Well, we didn’t. In fact, there was no mention of Affirm in Peloton’s IPO filings or subsequent 10-K and 10-Q filings, which is odd given the importance of this partnership to Peloton’s business model.
It only became apparent how important Affirm is to Peloton when Affirm filed an S-1 with the intention to IPO in the coming weeks.
You can see from the Affirm S-1 that as of the September 2020 quarter, 30% of AFRM’s revenue is derived from sales of Peloton products, up from 14% last year. Presumably the vast majority of Peloton derived revenue is linked to the sale of stationary bikes and treadmills given their high selling prices.
As you can see, Peloton pays Affirm a simple percentage of the gross dollar value of sales (called a Merchant Fee) and gets the benefit of balance-sheet-as-a-service, if you will.
Without knowing the exact percentage paid to Affirm from Peloton sales, it is hard to know exactly how much of Peloton’s revenue is financed, but we can estimate. Given that AFRM itself has grown revenue nearly 100% YoY and Peloton’s share of that revenue has risen over 100% (from 14% to 30% share YoY), it is safe to say a vast majority of the growth at Peloton YoY was financed through Affirm.

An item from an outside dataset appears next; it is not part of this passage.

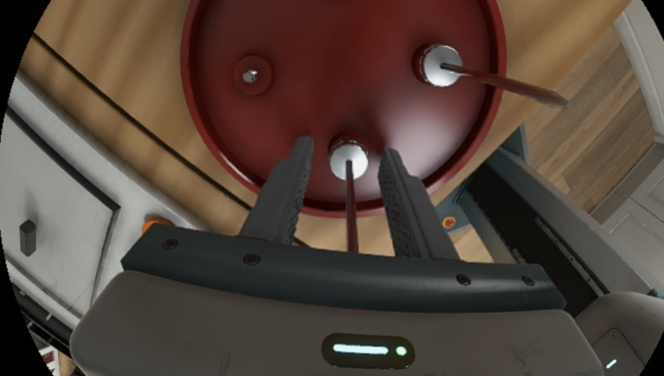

Peloton confirms the importance of financing generally to its business model in its 10-K, but does not specifically name Affirm:
Historically, a majority of our customers have financed their purchase of our Connected Fitness Products through third-party credit providers with whom we have existing relationships.
Fulcrum of Growth
We have now established that Affirm is extremely important to Peloton. I’ll go as far as to say Affirm is THE fulcrum in the Peloton growth story.
Peloton likely cannot support this rate of growth without Affirm and Affirm’s ability to access capital is paramount to Peloton’s continued growth. Remote leverage at its finest!

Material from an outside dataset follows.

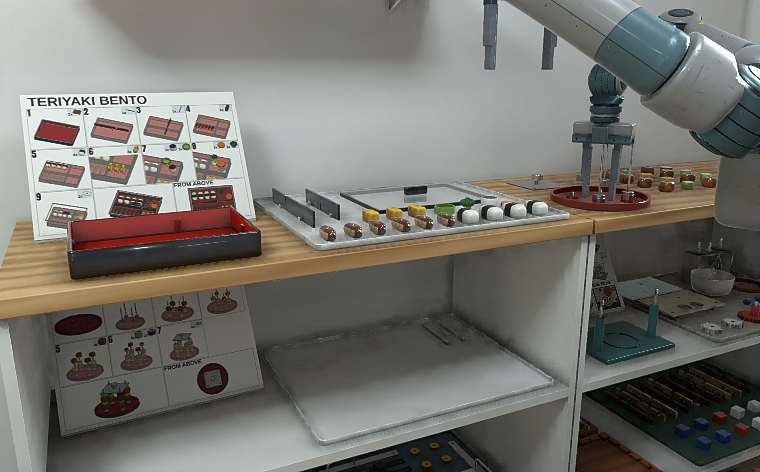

If you hold Peloton, it is incumbent upon you to be aware of what is happening at Affirm. If they are unable to grow their loan book, face a credit rating downgrade or can’t get another financing round, it can ultimately impact Peloton. Yikes!
Affirm’s Achilles Heel
If I can envision one problem with Affirm it is that they may suffocate under the weight of the 0% APR loans. Think about it. Every time Peloton sells a bike, Affirm takes on another 0% APR consumer loan that it has to figure out what to do with.

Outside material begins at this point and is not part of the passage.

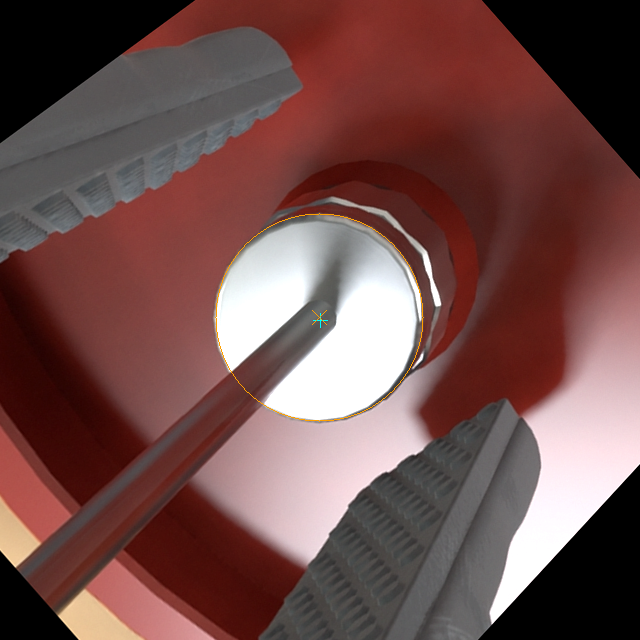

These are loans that pay no interest and the only benefit Affirm sees with regard to these loans is an upfront Merchant Fee. Said another way, the 0% APR loan is a zero coupon bond, in which Affirm recognized the discount upfront as revenue and likely cannot sell along without giving back a portion of that merchant fee to finance partners.
Sadly, the revenue associated with these loans is one-time in nature while the costs are recurring. Today, Affirm says 46% of their loan book is 0% APR loans. At some point Affirm has to get rid of these 0% APR loans or suffocate under their administrative costs.
As an aside: The revenue recognition of these particular loans is aggressive. Merchant fees are recognized upon product sale, but what about loan losses? You should really net out the loss on loan purchase agreements since they are originating at 0%, getting a merchant fee and then very shortly thereafter selling that loan at a discount in a forward flow arrangement which is about 2/3 of the original merchant fee.
It is no surprise that Affirm is putting a significant number of 0% APR loans into its securitizations (see below). They are smartly selling off the 0% APR production. A great use of Other People’s Money, if I do say so myself!
I won’t beat a dead horse with respect to Affirm and some of the issues with their business model. The point I wanted to make was that the remote leverage provided by Affirm to Peloton is extremely important to Peloton’s growth.
Therefore, investors in Peloton need to be aware of Affirm’s business and its outlook. At the moment funding appears plentiful and a strong Affirm IPO will only bolster Peloton, but should anything impact Affirm’s ability to access capital, run - don’t walk - to the Peloton exit.